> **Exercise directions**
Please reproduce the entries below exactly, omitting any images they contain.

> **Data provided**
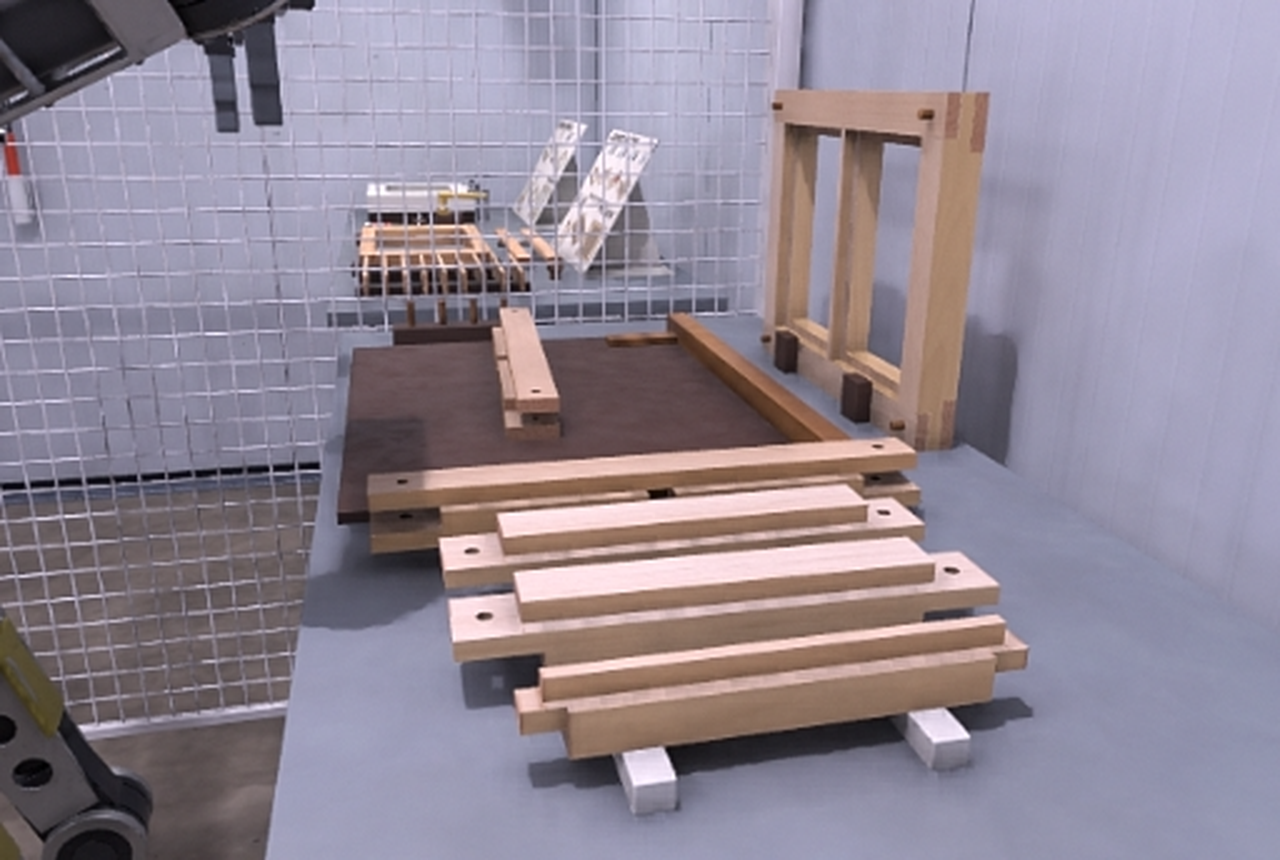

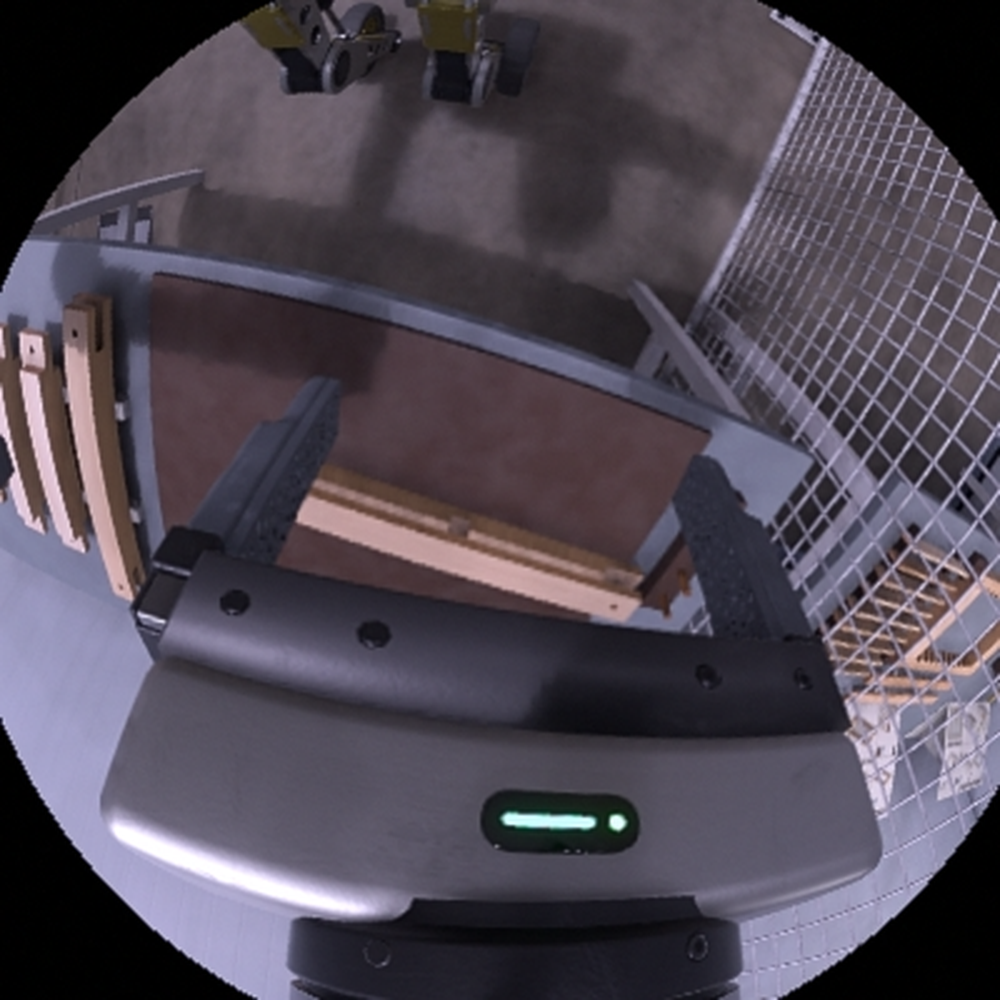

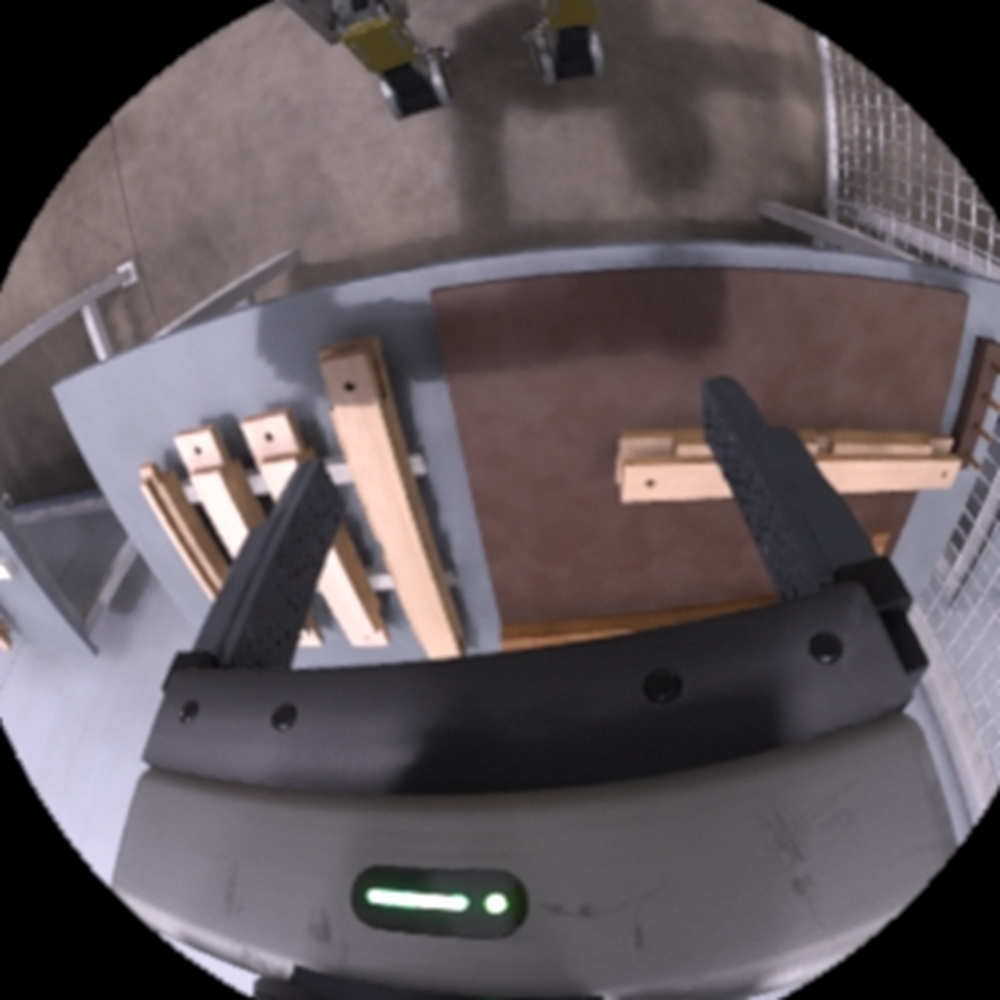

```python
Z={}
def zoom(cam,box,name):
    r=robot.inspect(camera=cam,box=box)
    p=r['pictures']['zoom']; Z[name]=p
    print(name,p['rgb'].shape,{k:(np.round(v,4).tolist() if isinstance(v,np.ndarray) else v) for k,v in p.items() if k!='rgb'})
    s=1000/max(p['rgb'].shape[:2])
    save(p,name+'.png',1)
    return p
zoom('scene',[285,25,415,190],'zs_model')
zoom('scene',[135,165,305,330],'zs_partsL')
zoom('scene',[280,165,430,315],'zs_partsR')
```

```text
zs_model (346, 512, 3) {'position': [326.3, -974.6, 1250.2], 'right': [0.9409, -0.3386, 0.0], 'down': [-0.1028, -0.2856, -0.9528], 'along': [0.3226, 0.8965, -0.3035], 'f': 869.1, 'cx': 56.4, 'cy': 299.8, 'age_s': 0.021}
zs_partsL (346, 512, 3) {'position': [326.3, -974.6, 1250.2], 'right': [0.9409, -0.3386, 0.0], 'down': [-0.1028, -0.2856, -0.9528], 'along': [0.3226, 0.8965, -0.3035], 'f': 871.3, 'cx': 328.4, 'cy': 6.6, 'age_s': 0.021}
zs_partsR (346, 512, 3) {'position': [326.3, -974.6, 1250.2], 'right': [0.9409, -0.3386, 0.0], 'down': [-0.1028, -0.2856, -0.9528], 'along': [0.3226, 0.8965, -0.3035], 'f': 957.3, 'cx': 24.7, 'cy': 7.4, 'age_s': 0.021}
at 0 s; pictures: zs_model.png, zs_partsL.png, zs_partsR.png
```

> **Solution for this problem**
```python
Z={}
def zoom(cam,box,name):
    r=robot.inspect(camera=cam,box=box)
    p=r['pictures']['zoom']; Z[name]=p
    print(name,p['rgb'].shape,{k:(np.round(v,4).tolist() if isinstance(v,np.ndarray) else v) for k,v in p.items() if k!='rgb'})
    s=1000/max(p['rgb'].shape[:2])
    save(p,name+'.png',1)
    return p
zoom('scene',[285,25,415,190],'zs_model')
zoom('scene',[135,165,305,330],'zs_partsL')
zoom('scene',[280,165,430,315],'zs_partsR')
```

```text
zs_model (346, 512, 3) {'position': [326.3, -974.6, 1250.2], 'right': [0.9409, -0.3386, 0.0], 'down': [-0.1028, -0.2856, -0.9528], 'along': [0.3226, 0.8965, -0.3035], 'f': 869.1, 'cx': 56.4, 'cy': 299.8, 'age_s': 0.021}
zs_partsL (346, 512, 3) {'position': [326.3, -974.6, 1250.2], 'right': [0.9409, -0.3386, 0.0], 'down': [-0.1028, -0.2856, -0.9528], 'along': [0.3226, 0.8965, -0.3035], 'f': 871.3, 'cx': 328.4, 'cy': 6.6, 'age_s': 0.021}
zs_partsR (346, 512, 3) {'position': [326.3, -974.6, 1250.2], 'right': [0.9409, -0.3386, 0.0], 'down': [-0.1028, -0.2856, -0.9528], 'along': [0.3226, 0.8965, -0.3035], 'f': 957.3, 'cx': 24.7, 'cy': 7.4, 'age_s': 0.021}
at 0 s; pictures: zs_model.png, zs_partsL.png, zs_partsR.png
```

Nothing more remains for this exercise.